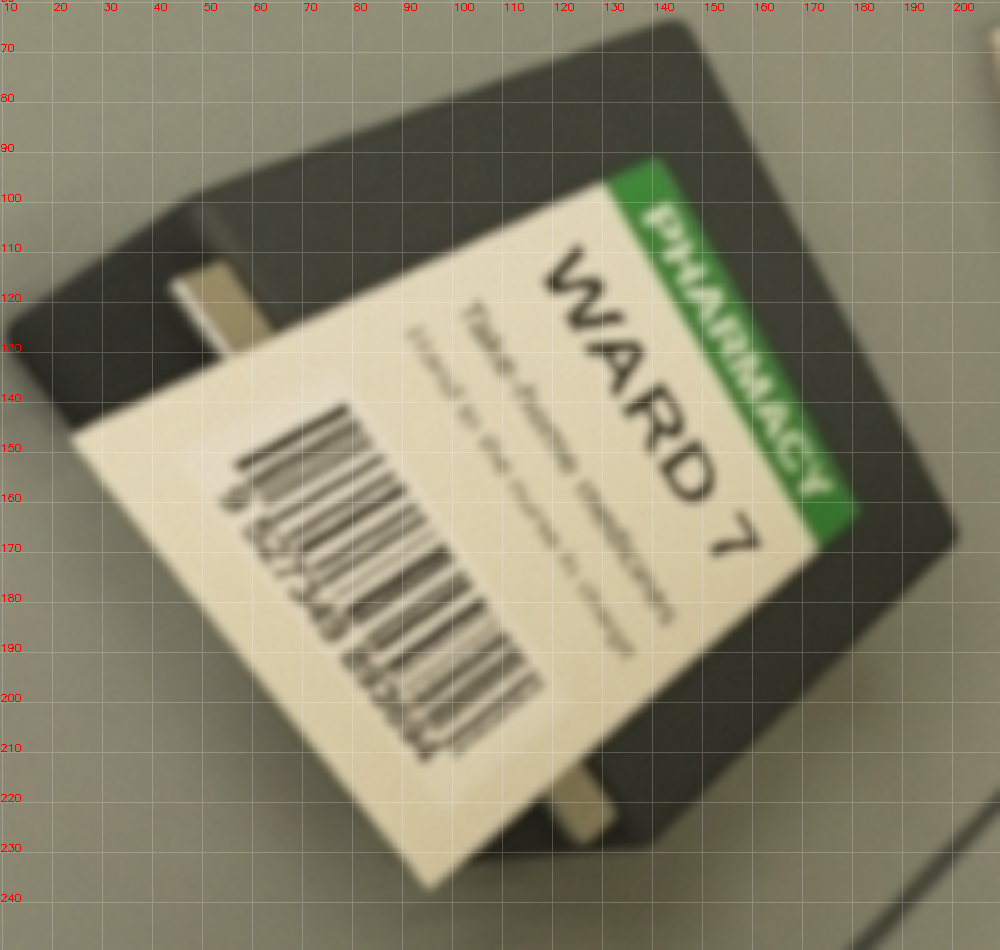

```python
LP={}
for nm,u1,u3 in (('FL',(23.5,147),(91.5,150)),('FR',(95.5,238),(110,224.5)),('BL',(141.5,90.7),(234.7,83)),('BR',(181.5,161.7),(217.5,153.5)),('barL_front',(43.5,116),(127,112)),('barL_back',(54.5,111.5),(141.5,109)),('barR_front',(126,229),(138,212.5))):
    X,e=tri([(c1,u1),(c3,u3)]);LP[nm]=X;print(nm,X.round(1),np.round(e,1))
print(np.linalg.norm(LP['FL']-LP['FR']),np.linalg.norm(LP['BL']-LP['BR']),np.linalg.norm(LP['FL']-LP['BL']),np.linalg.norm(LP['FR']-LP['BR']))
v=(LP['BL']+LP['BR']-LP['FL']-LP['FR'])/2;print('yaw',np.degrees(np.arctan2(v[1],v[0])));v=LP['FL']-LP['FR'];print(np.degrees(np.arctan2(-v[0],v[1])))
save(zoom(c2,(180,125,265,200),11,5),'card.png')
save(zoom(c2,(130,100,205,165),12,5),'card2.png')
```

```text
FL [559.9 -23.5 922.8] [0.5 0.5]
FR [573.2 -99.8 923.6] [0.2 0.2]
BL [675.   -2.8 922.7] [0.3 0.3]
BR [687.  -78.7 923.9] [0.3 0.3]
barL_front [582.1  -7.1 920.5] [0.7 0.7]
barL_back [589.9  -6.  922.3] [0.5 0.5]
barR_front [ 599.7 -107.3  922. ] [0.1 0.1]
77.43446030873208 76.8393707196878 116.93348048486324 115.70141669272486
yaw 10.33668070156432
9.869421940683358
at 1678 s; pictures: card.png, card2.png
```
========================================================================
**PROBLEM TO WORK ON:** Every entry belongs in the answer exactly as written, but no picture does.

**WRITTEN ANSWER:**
```python
LP={}
for nm,u1,u3 in (('FL',(23.5,147),(91.5,150)),('FR',(95.5,238),(110,224.5)),('BL',(141.5,90.7),(234.7,83)),('BR',(181.5,161.7),(217.5,153.5)),('barL_front',(43.5,116),(127,112)),('barL_back',(54.5,111.5),(141.5,109)),('barR_front',(126,229),(138,212.5))):
    X,e=tri([(c1,u1),(c3,u3)]);LP[nm]=X;print(nm,X.round(1),np.round(e,1))
print(np.linalg.norm(LP['FL']-LP['FR']),np.linalg.norm(LP['BL']-LP['BR']),np.linalg.norm(LP['FL']-LP['BL']),np.linalg.norm(LP['FR']-LP['BR']))
v=(LP['BL']+LP['BR']-LP['FL']-LP['FR'])/2;print('yaw',np.degrees(np.arctan2(v[1],v[0])));v=LP['FL']-LP['FR'];print(np.degrees(np.arctan2(-v[0],v[1])))
save(zoom(c2,(180,125,265,200),11,5),'card.png')
save(zoom(c2,(130,100,205,165),12,5),'card2.png')
```

```text
FL [559.9 -23.5 922.8] [0.5 0.5]
FR [573.2 -99.8 923.6] [0.2 0.2]
BL [675.   -2.8 922.7] [0.3 0.3]
BR [687.  -78.7 923.9] [0.3 0.3]
barL_front [582.1  -7.1 920.5] [0.7 0.7]
barL_back [589.9  -6.  922.3] [0.5 0.5]
barR_front [ 599.7 -107.3  922. ] [0.1 0.1]
77.43446030873208 76.8393707196878 116.93348048486324 115.70141669272486
yaw 10.33668070156432
9.869421940683358
at 1678 s; pictures: card.png, card2.png
```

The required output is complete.